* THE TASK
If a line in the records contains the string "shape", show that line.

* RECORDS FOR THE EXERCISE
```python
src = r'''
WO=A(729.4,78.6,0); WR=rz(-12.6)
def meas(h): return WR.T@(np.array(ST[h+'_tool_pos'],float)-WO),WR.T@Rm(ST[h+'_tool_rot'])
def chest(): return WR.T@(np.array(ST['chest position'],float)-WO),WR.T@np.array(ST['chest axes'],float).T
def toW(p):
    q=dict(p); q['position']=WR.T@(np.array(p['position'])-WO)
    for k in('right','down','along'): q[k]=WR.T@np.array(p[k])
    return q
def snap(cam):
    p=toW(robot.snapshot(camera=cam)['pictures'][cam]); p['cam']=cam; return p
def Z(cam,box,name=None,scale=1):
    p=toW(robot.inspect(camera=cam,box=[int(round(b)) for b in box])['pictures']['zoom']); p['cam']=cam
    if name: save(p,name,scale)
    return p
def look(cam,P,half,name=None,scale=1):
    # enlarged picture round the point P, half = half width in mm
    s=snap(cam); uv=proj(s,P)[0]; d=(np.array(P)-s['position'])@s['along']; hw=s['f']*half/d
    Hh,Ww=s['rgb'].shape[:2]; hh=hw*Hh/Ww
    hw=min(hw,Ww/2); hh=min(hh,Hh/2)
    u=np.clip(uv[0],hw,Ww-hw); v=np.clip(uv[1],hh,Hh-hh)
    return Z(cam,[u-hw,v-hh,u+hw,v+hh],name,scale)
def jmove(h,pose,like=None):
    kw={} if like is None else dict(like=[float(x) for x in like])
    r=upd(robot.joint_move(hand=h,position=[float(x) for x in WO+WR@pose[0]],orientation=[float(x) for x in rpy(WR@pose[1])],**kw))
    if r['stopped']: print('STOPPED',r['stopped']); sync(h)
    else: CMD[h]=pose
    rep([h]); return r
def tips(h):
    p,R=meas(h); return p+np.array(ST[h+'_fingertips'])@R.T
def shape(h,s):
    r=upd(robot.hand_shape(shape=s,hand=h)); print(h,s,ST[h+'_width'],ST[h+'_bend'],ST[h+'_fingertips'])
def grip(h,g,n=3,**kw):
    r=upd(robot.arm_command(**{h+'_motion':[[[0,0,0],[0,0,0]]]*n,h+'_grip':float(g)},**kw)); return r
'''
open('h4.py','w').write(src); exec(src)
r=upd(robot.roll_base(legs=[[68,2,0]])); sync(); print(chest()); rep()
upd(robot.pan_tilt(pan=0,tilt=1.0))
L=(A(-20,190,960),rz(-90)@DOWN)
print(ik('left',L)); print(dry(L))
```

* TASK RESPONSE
    Hh,Ww=s['rgb'].shape[:2]; hh=hw*Hh/Ww
def shape(h,s):
    r=upd(robot.hand_shape(shape=s,hand=h)); print(h,s,ST[h+'_width'],ST[h+'_bend'],ST[h+'_fingertips'])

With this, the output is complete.